Art student Aliza Shvarts’ unholy, cavalier attitude toward the sanctity of the human blastocyst has squanked out the Yale undergraduate art department.
To obtain materials for her senior art project — a cube encased in plastic and blood onto which video is projected — Shvarts, over a period of nine months, inseminated herself “as often as possible,” induced an undisclosed number of miscarriages, videotaped the events subsequently transpiring in her bathtub, and preserved the effluents.
Ours is a quaint, superstitious culture with strict rules about where and when and why and how male and female reproductive materials may touch. There are different consequences depending on the sex of the parties involved. For example, there are no consequences at all for men (unless they are homos).

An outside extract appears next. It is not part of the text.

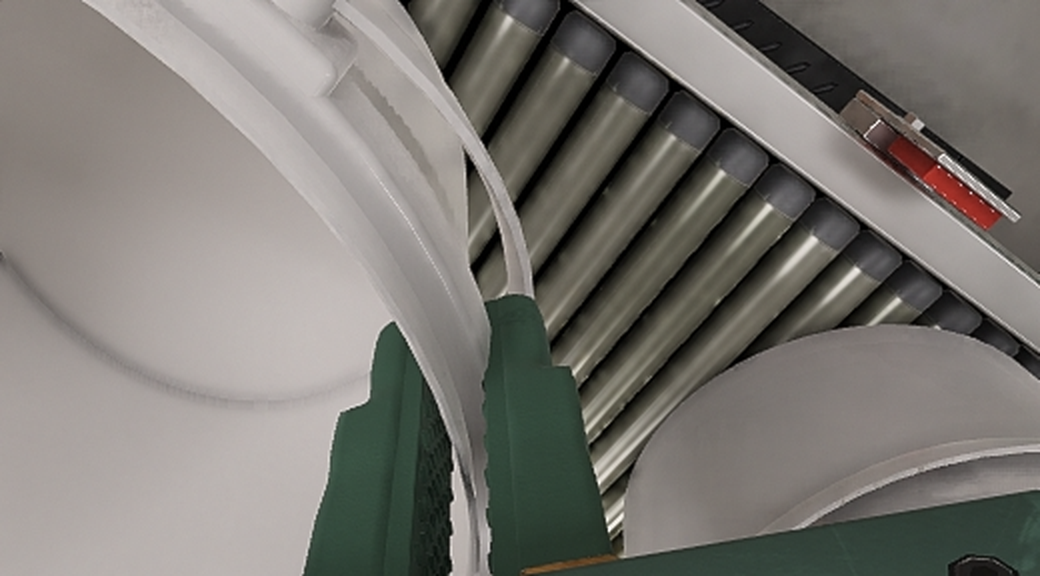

But women sure have a lot of explaining to do if their genetic material touches someone else’s before they have secured the permission of a bunch of authority figures, such as the ghost of a dead Nazarene on a stick, their dad, their boyfriend, or the U.S. Government.
Genetic material co-minglings that end before a live birth can occur are sometimes overlooked if they are seen as the expression of a popular deity’s capricious nature. These are called “miscarriages” and are God’s will. However, exceptions may obtain if the woman miscarrying is of low moral character, say, a teen slut (as we saw last week, if a teenager exhibits the poor judgement to (a) get knocked up and (b) expel the tissue on a plane, Homicide marches her straight off to the hoosegow), or an art student.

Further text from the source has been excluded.